The addition of a chelator (40% citric acid) to the SAF system protocol in the endodontic retreatment procedure is an original methodology not previously tested. Interestingly, in this group, we observe more remaining sealers compared to the ultrasonic group (group B). Despite the SAF file working an additional minute in the RC after the application of the chelator, the amount of residual sealer is greater compared to the ultrasonic group (p < 0.05). These results are attributed to the high effectiveness of ultrasound in the coronal section of the RC, which is typically straight and accessible to ultrasonic tips.
No other experiments combining the SAF system and a chelator in the context of bioceramic sealer removal from the RC wall are identified in the scientific literature.

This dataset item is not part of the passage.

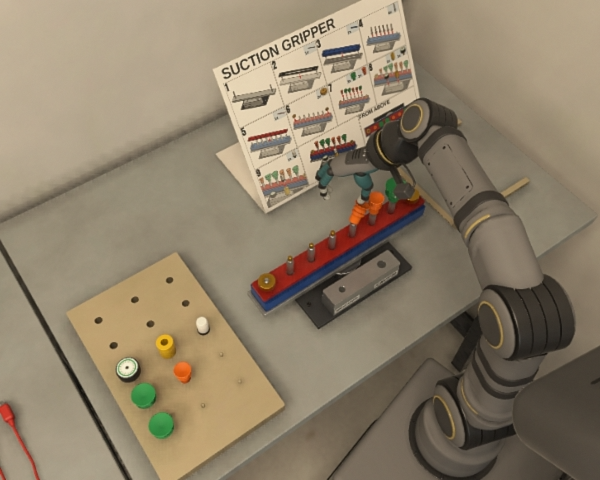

Our in vitro study may face a weakness, such as direct implementation of the results in clinical practice, while the strengths include novelty, relevance, methodological rigor, comprehensive analysis and clear presentation.
CONCLUSION
Within the limitation of the study, it can be concluded that three-dimensional cone-beam computed tomography (3D CBCT), accompanied by a specialized DICOM software (Horos®), proves to be a viable and effective methodology for objective quantifying of residual root canal filling material in in vitro settings. Although root canal filling material was detected in every specimen, our findings suggest that endodontic solvents (chloroform) and chelators (40% citric acid) do not play a substantial role in influencing the removal of bioceramic sealers from the canal wall during non-surgical retreatment. On the contrary, both the SAF system and the application of ultrasonic energy significantly contribute to the enhanced removal of the studied root canal sealer from the canal wall in the context of non-surgical retreatment of the root canal.
LIST OF ABBREVIATIONS
CBCT | = Cone Beam Computed Tomography |
BCS | = Bioceramic Sealer |
SAF | = Self-Adjusting File |
PTG | = Pro Taper Gold System |
EDTA | = Ethylenediaminetetraacetic Acid |
DICOM | = Digital Imaging and Communications in Medicine |
ETHICS APPROVAL AND CONSENT TO PARTICIPATE
This study was approved by the Ethical Committee of the Medical University of Plovdiv, Plovdiv, Bulgaria (2021_RKNE_078C212D87f_).
HUMAN AND ANIMAL RIGHTS
No animals were used in this research. All procedures performed in studies involving human participants were in accordance with the ethical standards of institutional and/or research committees and with the 1975 Declaration of Helsinki, as revised in 2013.
AVAILABILITY OF DATA AND MATERIALS
The data that support the findings of this study are available within the article.